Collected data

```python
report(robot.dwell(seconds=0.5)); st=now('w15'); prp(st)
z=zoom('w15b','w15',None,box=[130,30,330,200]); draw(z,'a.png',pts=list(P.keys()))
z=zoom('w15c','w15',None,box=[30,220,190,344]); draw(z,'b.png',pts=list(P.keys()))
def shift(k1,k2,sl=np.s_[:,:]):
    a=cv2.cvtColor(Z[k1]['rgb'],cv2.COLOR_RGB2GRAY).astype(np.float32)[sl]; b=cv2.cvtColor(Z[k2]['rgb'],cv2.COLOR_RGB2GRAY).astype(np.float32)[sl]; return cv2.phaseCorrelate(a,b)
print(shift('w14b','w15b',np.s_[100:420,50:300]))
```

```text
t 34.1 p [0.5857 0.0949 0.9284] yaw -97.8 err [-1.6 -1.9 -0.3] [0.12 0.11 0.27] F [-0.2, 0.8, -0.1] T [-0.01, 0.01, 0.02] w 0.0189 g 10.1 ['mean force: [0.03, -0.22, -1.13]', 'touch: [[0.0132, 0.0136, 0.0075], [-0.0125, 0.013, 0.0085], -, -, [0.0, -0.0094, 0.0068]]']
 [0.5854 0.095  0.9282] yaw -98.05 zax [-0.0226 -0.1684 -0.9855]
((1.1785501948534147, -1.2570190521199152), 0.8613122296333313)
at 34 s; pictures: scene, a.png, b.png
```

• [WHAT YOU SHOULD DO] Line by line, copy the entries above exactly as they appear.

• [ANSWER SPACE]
```python
report(robot.dwell(seconds=0.5)); st=now('w15'); prp(st)
z=zoom('w15b','w15',None,box=[130,30,330,200]); draw(z,'a.png',pts=list(P.keys()))
z=zoom('w15c','w15',None,box=[30,220,190,344]); draw(z,'b.png',pts=list(P.keys()))
def shift(k1,k2,sl=np.s_[:,:]):
    a=cv2.cvtColor(Z[k1]['rgb'],cv2.COLOR_RGB2GRAY).astype(np.float32)[sl]; b=cv2.cvtColor(Z[k2]['rgb'],cv2.COLOR_RGB2GRAY).astype(np.float32)[sl]; return cv2.phaseCorrelate(a,b)
print(shift('w14b','w15b',np.s_[100:420,50:300]))
```

```text
t 34.1 p [0.5857 0.0949 0.9284] yaw -97.8 err [-1.6 -1.9 -0.3] [0.12 0.11 0.27] F [-0.2, 0.8, -0.1] T [-0.01, 0.01, 0.02] w 0.0189 g 10.1 ['mean force: [0.03, -0.22, -1.13]', 'touch: [[0.0132, 0.0136, 0.0075], [-0.0125, 0.013, 0.0085], -, -, [0.0, -0.0094, 0.0068]]']
 [0.5854 0.095  0.9282] yaw -98.05 zax [-0.0226 -0.1684 -0.9855]
((1.1785501948534147, -1.2570190521199152), 0.8613122296333313)
at 34 s; pictures: scene, a.png, b.png
```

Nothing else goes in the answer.